Hanns Dieter Hüsch (6 May 1925, in Moers – 6 December 2005, in Windeck-Werfen) was a German author, cabaret artist, actor, songwriter and radio commentator.

With a working life of more than 53 years on the German cabaret stage and 70 of his own programmes, he was one of the most productive and successful representatives of literary cabaret in Germany in the 20th century.

==Life and work==
Hüsch grew up in the Niederrhein area near the Netherlands and suffered from metatarsus adductus until he was 11 years old. Because he could not play with other children, he became a loner and began to write. When he was 22, Hüsch began to study in Mainz, "but I did not study, I wrote cabaret pieces". In 1949, Hüsch married Marianne and they had a daughter named Anna. At the time, they did not earn enough money to feed the young family, and Hüsch moved to Stuttgart, where he obtained employment at the local radio station. He worked under the direction of Guy Walter as author, songwriter and radio commentator. In 1955 Hanns Dieter Hüsch started his first cabaret ensemble, 'Arche nova', which became famous in southern Germany and Switzerland.

From 1965 on, Hüsch released phonograph records with literary cabaret pieces, chansons and poems – he sold more than 50 albums until his death. In 1967, he joined the left-wing German student movement and performed in Berlin on Burg Waldeck. But some elements of the student movement did not like Hüsch's non-violent attitude. They heckled his performances from June 1968 until August 1969 and "it was just as if your comrades told you that you are not good enough for the fight and that you have to give it up", said Hüsch.
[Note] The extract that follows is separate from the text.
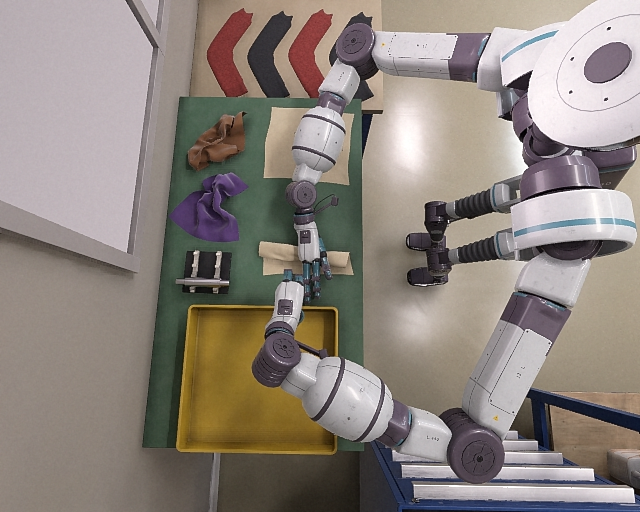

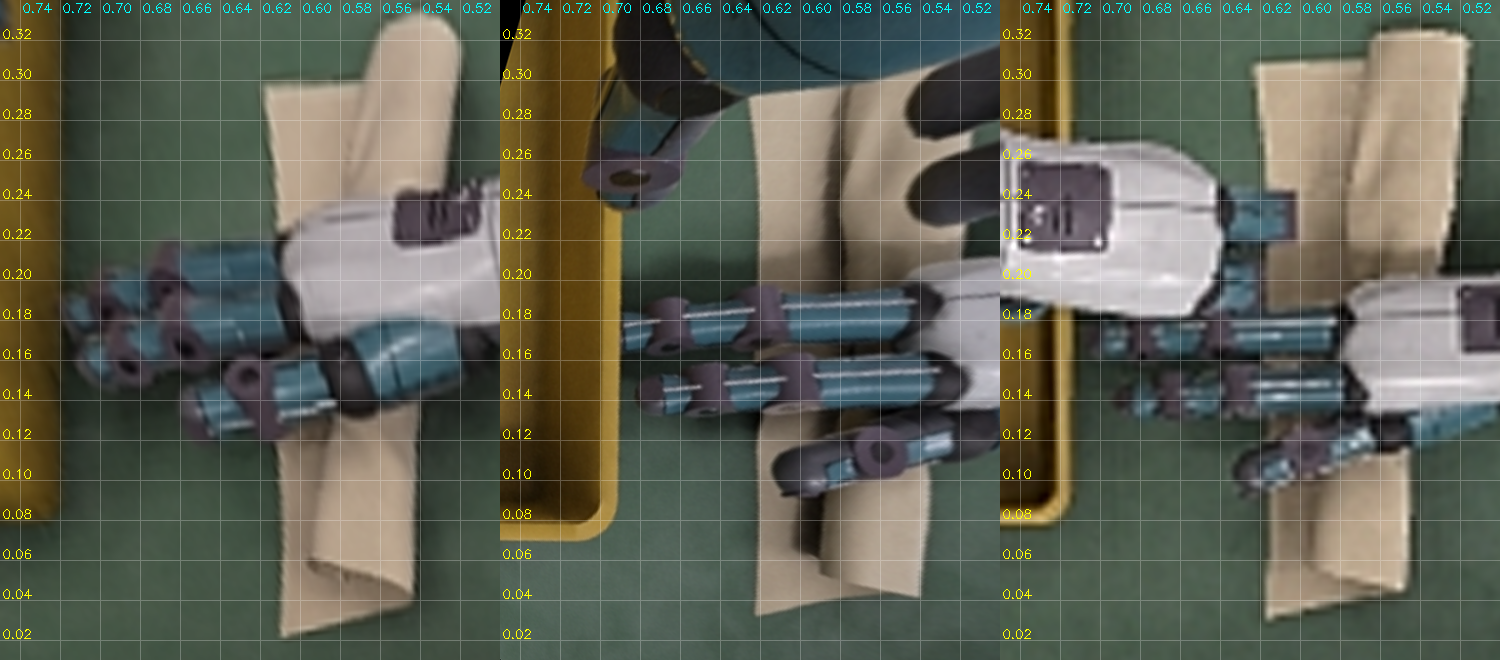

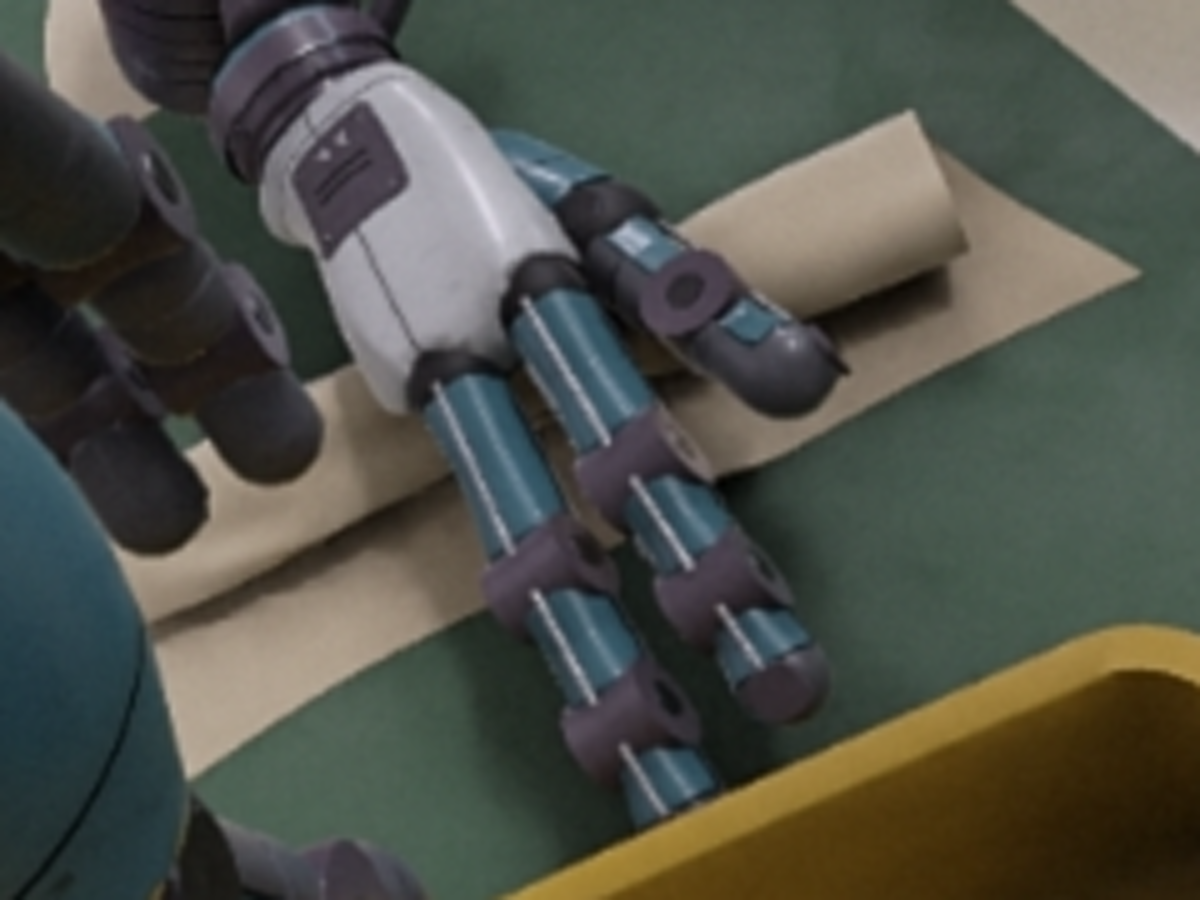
He was disappointed and hurt by their actions against his art, decided not to perform in Germany for years, and moved to Switzerland.

In 1972, he returned to German cabaret stages and subsequently became one of the most productive and successful representatives of literary cabaret in Germany, with more than 200 performances every year. In 1985, his wife died, and Hüsch wrote his most successful programme ever: "Und sie bewegt mich doch"/"And yet she moves me". In 1988 Hüsch left Mainz and went to Cologne, where he met his second wife Christiane. In 1996 Hüsch contracted lung cancer, caused by his cigarette smoking, but survived. Until the end of 2000, he toured with his farewell programme "Wir sehen uns wieder" ("We will meet again") in Germany, Austria and Switzerland. In 2001, a stroke ended his plan to play King Lear at the Staatstheater Dresden. Complications resulting from the stroke and cancer confined him to his home in Windeck near Cologne, where he was nursed by Christiane. Hanns Dieter Hüsch died 6 months after his 80th birthday.

It is said that more than 3.5 million people have seen Hanns Dieter Hüsch's live performances from 1947 to 2000. He received the Bundesverdienstkreuz and, twice, the German Cabaret award "Deutscher Kleinkunstpreis"; he also received honorary citizenship of Moers and Mainz, the North Rhine-Westphalia culture prize, the 1995 Kassel Literary Prize, and the culture prize of Rhineland-Palatinate, as well as other honors. Since the end of the 1960s, he began using a Philicorda organ on stage instead of a piano or grand piano which has since become his musical trademark.